アミちゃんと一緒に入居した飼い主の田中久夫さん(仮名、90歳代男性)は、長年、アミちゃんと“2人暮らし”をしていました。しかし、田中さんは認知症になり、生活能力が失われていきます。家事や買い物も難しくなり、近所の人が食べ物を差し入れてくれることで、かろうじて命をつないでいるような状態になってしまいました。
田中さんが住む市の福祉課職員は、このままでは田中さんが餓死や凍死してしまうことを本気で心配していました。餓死と聞くと意外に感じる人が多いでしょうが、認知症の独居高齢者が餓死をすることは決して珍しいことではないのです。とは言っても、経済的理由によるものではありません。お金があっても、食べ物を買ったり、管理したりすることができないためです。中には認知症のために、食べるということが理解できなくなるケースもあります。
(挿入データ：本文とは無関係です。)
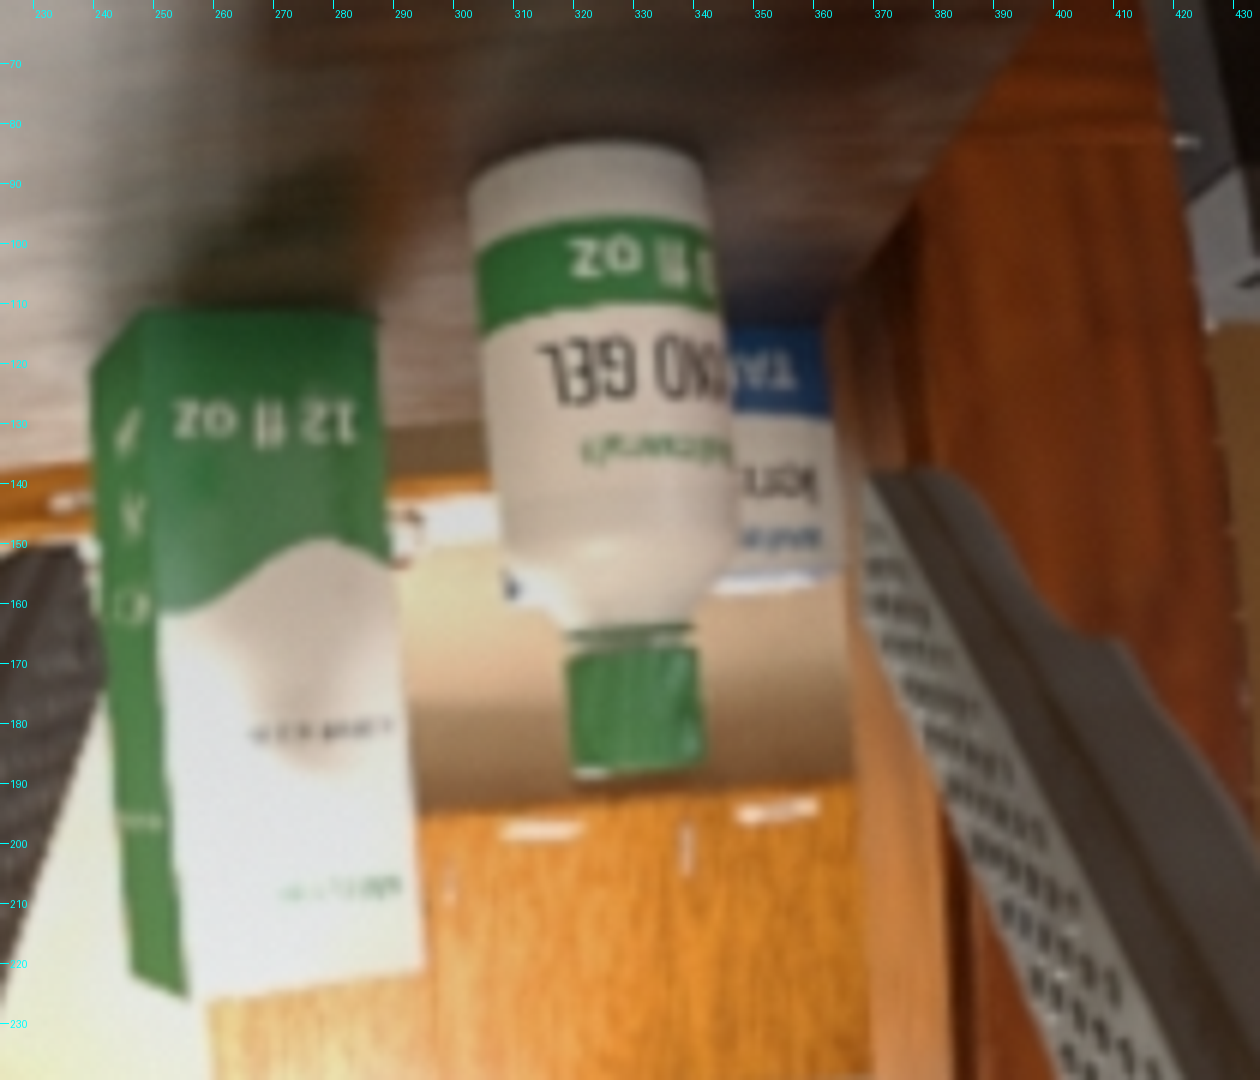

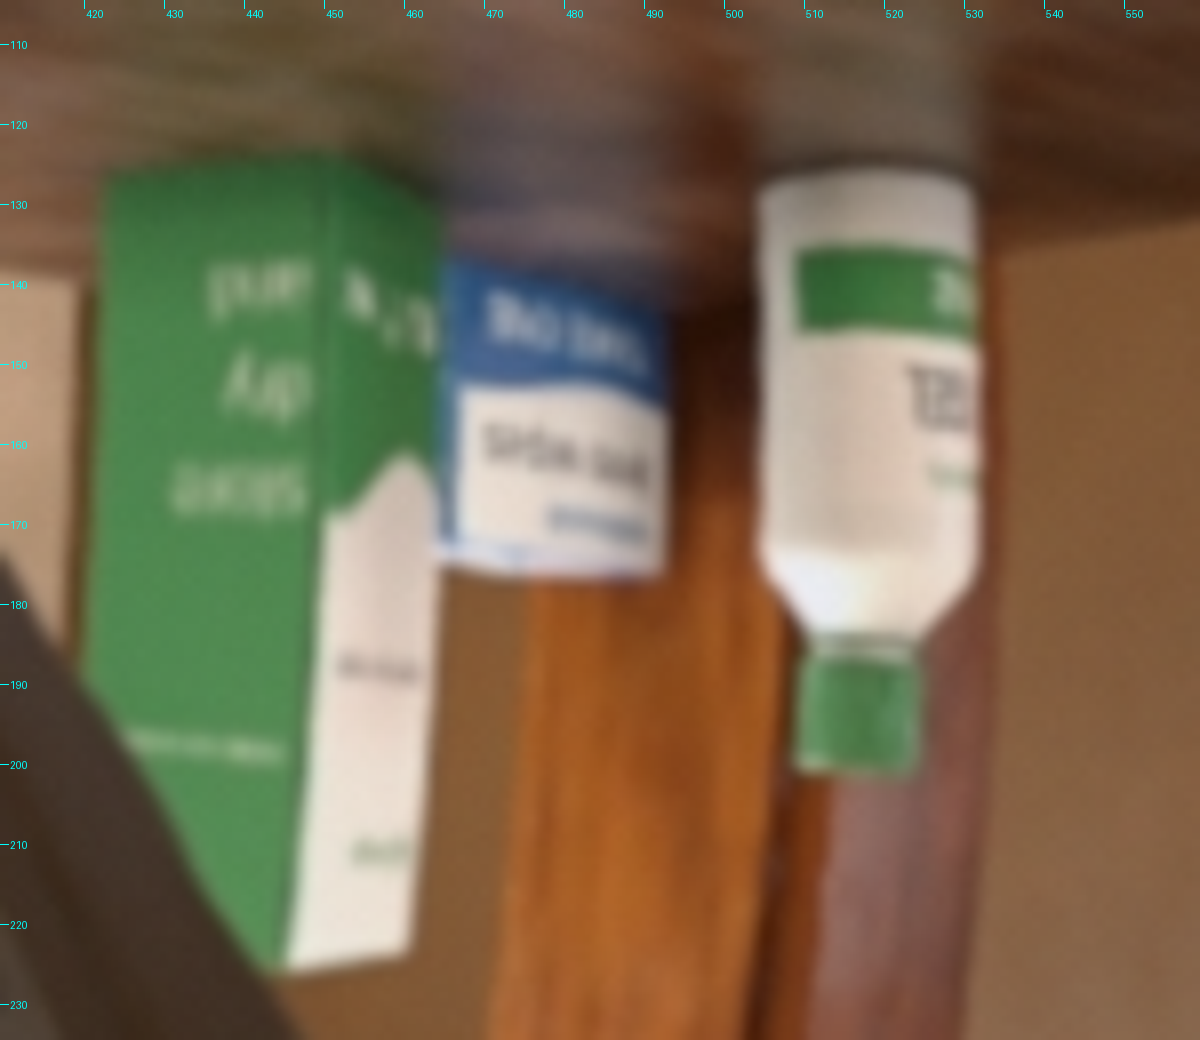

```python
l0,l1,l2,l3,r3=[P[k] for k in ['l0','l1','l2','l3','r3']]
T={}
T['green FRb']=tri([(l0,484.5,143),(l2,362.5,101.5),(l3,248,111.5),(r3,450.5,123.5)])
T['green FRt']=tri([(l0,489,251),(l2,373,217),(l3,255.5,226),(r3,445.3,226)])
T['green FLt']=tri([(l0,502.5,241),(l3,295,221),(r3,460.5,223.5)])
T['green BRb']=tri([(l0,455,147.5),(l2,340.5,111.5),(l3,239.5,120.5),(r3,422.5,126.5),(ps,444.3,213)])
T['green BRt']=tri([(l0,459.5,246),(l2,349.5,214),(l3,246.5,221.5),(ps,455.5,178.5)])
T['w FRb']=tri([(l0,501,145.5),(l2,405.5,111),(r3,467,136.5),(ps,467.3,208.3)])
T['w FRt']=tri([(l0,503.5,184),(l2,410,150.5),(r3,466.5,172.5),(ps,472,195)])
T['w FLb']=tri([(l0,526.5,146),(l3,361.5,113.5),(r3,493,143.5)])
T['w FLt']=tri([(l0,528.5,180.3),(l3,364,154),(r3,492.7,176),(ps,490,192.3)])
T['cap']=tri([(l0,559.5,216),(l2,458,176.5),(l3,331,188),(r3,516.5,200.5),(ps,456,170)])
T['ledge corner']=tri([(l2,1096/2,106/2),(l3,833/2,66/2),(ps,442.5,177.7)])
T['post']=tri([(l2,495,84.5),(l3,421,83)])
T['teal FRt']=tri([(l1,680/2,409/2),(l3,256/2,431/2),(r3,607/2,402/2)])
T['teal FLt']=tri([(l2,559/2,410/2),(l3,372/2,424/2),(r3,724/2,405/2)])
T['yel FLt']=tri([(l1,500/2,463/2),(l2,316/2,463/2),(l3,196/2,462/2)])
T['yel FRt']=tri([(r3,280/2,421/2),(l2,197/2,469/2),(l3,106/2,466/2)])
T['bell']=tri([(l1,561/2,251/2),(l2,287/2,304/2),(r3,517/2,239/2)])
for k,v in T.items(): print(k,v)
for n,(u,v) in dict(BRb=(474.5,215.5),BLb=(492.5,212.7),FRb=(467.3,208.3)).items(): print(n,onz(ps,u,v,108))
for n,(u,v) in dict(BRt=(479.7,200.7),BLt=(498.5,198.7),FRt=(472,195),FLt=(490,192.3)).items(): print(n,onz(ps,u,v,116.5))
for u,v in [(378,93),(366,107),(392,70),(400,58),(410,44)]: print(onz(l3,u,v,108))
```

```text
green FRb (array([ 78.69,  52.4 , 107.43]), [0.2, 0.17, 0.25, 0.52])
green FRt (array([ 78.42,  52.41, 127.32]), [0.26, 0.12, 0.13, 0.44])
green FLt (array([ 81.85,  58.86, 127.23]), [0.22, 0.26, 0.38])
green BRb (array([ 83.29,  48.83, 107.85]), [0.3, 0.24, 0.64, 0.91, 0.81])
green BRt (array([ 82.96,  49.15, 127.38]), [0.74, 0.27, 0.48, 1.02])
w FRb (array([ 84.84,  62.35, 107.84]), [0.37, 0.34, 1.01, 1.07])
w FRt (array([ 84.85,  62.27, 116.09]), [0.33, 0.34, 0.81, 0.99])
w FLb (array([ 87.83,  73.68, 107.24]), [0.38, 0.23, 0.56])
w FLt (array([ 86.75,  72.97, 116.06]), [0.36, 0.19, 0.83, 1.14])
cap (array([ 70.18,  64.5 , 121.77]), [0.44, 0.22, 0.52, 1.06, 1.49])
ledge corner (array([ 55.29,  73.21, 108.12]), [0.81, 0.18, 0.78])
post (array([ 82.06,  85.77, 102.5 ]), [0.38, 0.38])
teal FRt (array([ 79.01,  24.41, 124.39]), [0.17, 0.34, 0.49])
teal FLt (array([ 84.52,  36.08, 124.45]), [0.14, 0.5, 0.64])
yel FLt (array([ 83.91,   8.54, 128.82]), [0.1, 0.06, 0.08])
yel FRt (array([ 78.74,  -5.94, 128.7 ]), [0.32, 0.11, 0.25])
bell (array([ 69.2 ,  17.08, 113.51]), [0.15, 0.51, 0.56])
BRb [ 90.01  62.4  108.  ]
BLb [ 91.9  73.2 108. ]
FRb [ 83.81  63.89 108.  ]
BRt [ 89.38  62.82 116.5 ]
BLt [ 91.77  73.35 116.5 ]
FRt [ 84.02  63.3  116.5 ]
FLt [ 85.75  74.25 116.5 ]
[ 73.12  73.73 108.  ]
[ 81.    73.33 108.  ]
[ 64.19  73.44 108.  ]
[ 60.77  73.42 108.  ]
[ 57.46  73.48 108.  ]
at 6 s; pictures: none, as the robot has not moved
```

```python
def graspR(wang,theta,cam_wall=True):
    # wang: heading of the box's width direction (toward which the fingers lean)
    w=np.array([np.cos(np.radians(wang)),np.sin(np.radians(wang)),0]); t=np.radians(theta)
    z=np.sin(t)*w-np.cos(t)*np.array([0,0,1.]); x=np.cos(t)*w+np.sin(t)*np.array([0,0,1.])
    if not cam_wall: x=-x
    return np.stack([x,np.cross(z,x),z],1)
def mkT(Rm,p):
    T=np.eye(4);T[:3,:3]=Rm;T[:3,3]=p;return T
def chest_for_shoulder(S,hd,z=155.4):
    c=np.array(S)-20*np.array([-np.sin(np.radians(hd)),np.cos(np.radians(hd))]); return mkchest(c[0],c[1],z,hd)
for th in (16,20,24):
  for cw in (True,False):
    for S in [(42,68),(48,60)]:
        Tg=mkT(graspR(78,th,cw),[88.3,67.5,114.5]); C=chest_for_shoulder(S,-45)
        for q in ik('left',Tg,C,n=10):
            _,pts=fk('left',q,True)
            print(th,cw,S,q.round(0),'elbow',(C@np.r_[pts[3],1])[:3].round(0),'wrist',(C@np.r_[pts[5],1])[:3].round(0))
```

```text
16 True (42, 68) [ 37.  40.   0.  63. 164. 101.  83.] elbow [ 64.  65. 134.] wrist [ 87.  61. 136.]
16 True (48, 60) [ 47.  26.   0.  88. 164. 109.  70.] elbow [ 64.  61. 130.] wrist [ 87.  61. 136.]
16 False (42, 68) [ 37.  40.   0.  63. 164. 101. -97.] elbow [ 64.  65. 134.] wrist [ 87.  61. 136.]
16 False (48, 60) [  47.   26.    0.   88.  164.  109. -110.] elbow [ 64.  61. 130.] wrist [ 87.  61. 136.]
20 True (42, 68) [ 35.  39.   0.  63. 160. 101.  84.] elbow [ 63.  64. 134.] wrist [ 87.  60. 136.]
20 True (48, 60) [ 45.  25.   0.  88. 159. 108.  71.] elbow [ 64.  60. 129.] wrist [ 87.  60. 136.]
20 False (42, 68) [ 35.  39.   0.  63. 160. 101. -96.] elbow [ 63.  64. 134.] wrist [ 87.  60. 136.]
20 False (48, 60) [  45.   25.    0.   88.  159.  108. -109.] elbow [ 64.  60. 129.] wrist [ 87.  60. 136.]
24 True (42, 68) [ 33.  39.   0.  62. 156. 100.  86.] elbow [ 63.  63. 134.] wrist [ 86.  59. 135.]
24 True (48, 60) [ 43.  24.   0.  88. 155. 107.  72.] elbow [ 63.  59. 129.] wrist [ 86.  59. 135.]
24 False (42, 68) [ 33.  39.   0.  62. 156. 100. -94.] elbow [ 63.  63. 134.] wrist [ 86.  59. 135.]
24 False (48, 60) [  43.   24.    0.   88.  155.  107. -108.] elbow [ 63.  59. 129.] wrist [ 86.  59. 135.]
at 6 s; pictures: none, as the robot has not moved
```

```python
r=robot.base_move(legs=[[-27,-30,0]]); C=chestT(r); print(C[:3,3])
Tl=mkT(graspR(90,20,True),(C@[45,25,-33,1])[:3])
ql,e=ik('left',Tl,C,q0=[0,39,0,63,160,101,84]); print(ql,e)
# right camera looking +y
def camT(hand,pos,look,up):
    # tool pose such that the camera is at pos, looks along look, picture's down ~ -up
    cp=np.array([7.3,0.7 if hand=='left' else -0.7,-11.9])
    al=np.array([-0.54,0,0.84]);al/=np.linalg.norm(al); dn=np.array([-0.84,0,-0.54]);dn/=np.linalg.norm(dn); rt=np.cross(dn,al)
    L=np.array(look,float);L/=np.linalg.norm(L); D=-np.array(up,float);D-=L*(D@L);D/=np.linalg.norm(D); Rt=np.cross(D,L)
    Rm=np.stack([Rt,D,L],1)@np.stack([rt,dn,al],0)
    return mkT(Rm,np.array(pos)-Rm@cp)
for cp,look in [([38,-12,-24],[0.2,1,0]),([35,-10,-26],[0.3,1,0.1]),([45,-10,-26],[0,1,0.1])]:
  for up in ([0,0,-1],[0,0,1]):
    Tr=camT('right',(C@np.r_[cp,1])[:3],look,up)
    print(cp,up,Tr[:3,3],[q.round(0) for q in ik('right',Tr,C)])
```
凍死は、暖房器具を扱うことができなくなるためです。認知症の高齢者が火を扱うことは危ないので、家族や周囲の人がストーブ類を撤去するのはよくあることです。高齢者を守るためには仕方がないのです。ストーブの類がなくなると、エアコンだけが頼りなのですが、認知症のせいでエアコンの扱いができない場合があります。他の人がタイマーを設定しても、リモコンをいじって、うまく作動しなくしてしまうのです。その結果、暖房のない冷え切った部屋で凍死してしまう、ということが起きます。
おそらく、これからは、同様の理由で、熱中症で亡くなる認知症高齢者も増えると思います。
市の職員は、このような事情で、田中さんの餓死や凍死を心配して、特別養護老人ホームへの入居を勧めていましたが、田中さんは拒否していました。
その理由はもちろん、アミちゃんと離れたくない、ということです。
アミちゃんを置いてはどこにもいかないと、老人ホーム入居を頑として拒んでいたのです。
認知症になって、いろいろなことがわからなくなっても、アミちゃんへの強い思いだけは揺るぎませんでした。食事の時、田中さんは、差し入れてもらったお総菜やお弁当を、まずアミちゃんに食べさせます。そして残った物を自分が食べていたほどです。何よりもアミちゃんが大切だったのです。